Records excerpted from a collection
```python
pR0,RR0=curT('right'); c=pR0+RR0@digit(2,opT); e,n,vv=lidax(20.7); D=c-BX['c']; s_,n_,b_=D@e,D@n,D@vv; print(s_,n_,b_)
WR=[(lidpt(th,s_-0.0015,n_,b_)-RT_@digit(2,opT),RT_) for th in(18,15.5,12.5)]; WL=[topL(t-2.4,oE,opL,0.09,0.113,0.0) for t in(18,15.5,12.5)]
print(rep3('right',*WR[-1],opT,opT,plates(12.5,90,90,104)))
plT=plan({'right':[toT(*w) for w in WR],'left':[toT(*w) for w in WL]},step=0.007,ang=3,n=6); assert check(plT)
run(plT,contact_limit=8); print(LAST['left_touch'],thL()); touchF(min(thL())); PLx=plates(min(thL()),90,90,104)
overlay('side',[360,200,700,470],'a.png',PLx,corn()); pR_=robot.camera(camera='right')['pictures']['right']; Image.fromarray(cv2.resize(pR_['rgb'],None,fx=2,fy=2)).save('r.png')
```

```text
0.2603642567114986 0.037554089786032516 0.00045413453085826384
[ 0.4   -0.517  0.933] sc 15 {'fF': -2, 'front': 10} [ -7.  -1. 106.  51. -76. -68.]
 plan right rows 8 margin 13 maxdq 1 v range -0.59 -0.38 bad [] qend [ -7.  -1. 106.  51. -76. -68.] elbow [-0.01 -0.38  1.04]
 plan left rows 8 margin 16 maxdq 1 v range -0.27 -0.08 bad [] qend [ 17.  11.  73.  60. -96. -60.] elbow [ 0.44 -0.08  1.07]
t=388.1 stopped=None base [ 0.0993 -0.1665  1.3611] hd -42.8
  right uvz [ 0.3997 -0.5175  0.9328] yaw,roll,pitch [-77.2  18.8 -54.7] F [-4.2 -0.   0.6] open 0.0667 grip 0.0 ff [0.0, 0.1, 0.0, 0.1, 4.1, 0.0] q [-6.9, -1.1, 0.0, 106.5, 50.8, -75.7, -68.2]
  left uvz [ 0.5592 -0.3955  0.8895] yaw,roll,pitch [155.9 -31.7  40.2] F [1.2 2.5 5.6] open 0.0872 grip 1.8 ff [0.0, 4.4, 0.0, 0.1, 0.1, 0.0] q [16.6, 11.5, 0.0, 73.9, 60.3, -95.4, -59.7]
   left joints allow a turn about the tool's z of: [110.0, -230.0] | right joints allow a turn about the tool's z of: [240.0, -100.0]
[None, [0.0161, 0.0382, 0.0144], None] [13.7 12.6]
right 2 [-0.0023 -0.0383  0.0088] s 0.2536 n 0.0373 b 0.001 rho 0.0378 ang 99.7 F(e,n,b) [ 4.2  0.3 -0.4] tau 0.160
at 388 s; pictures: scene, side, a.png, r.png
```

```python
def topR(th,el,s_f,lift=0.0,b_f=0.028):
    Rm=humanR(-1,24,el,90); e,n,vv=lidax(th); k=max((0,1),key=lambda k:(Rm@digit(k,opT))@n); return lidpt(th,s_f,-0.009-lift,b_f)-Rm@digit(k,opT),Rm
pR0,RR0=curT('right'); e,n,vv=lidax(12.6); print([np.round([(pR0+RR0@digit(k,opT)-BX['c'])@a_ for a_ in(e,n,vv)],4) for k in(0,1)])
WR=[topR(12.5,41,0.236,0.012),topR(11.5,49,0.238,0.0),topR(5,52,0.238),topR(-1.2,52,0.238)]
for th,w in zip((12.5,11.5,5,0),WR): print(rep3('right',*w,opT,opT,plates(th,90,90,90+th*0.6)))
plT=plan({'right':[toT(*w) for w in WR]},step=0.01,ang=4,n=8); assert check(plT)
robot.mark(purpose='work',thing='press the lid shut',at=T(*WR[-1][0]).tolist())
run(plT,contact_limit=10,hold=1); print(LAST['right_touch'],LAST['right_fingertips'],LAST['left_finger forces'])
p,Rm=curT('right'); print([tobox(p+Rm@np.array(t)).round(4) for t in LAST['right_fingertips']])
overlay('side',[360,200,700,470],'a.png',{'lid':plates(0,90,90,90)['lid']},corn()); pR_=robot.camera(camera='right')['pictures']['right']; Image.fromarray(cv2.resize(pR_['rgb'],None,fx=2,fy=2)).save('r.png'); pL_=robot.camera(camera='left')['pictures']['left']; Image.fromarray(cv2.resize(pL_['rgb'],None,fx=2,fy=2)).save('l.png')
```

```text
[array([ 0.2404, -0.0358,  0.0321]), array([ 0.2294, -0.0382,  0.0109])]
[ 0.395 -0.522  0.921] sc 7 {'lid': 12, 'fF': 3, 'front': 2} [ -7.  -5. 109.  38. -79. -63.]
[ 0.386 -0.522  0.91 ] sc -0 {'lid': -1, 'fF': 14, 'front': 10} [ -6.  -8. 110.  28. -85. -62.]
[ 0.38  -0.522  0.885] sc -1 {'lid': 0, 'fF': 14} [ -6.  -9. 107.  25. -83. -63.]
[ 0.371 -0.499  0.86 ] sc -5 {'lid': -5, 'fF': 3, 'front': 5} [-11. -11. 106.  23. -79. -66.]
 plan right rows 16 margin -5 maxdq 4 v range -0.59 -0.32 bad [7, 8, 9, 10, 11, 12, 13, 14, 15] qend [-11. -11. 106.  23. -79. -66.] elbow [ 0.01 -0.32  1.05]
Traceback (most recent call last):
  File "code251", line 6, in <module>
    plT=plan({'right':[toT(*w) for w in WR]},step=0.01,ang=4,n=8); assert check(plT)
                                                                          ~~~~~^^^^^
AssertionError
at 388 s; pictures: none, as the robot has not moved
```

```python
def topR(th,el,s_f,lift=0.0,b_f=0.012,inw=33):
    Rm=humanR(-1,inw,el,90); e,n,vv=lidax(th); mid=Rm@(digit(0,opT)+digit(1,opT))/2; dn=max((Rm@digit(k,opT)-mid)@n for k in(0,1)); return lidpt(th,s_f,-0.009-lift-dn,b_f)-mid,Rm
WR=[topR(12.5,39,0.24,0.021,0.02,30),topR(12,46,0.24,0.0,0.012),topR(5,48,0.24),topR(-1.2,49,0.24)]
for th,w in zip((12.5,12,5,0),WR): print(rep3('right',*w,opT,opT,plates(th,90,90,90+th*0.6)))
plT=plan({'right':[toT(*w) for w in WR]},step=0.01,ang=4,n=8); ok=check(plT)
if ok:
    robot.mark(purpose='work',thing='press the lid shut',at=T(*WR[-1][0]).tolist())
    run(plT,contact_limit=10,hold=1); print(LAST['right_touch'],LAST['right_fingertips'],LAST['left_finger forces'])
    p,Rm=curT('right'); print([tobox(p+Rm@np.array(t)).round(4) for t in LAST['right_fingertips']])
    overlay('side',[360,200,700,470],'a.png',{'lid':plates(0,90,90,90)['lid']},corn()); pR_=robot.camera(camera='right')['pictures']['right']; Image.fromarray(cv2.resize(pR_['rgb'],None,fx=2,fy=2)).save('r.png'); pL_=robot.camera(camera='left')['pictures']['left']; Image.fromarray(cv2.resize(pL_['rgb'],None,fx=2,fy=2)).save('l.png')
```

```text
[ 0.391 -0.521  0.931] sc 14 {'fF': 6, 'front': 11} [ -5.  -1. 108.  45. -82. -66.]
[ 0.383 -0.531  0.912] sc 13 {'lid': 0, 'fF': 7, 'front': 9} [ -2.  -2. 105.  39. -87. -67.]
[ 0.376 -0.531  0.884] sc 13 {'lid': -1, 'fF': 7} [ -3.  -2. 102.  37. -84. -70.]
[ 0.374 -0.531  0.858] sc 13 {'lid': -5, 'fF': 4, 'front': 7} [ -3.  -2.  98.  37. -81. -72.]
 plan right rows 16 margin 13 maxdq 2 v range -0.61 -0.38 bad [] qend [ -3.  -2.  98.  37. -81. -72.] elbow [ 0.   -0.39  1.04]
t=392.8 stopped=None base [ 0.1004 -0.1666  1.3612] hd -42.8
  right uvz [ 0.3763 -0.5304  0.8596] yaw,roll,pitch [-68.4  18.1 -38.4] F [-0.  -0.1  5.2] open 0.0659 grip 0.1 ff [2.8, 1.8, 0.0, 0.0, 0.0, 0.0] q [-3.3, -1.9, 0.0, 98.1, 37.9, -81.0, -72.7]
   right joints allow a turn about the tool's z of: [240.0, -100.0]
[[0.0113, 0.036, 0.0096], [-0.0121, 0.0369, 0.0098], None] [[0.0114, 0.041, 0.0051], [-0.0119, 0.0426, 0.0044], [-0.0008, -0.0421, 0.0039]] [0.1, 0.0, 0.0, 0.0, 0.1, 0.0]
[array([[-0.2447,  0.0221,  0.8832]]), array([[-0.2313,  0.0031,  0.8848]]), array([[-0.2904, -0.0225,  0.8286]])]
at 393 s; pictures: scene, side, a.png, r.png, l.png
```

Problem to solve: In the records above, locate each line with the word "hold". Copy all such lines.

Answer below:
run(plT,contact_limit=10,hold=1); print(LAST['right_touch'],LAST['right_fingertips'],LAST['left_finger forces'])
    run(plT,contact_limit=10,hold=1); print(LAST['right_touch'],LAST['right_fingertips'],LAST['left_finger forces'])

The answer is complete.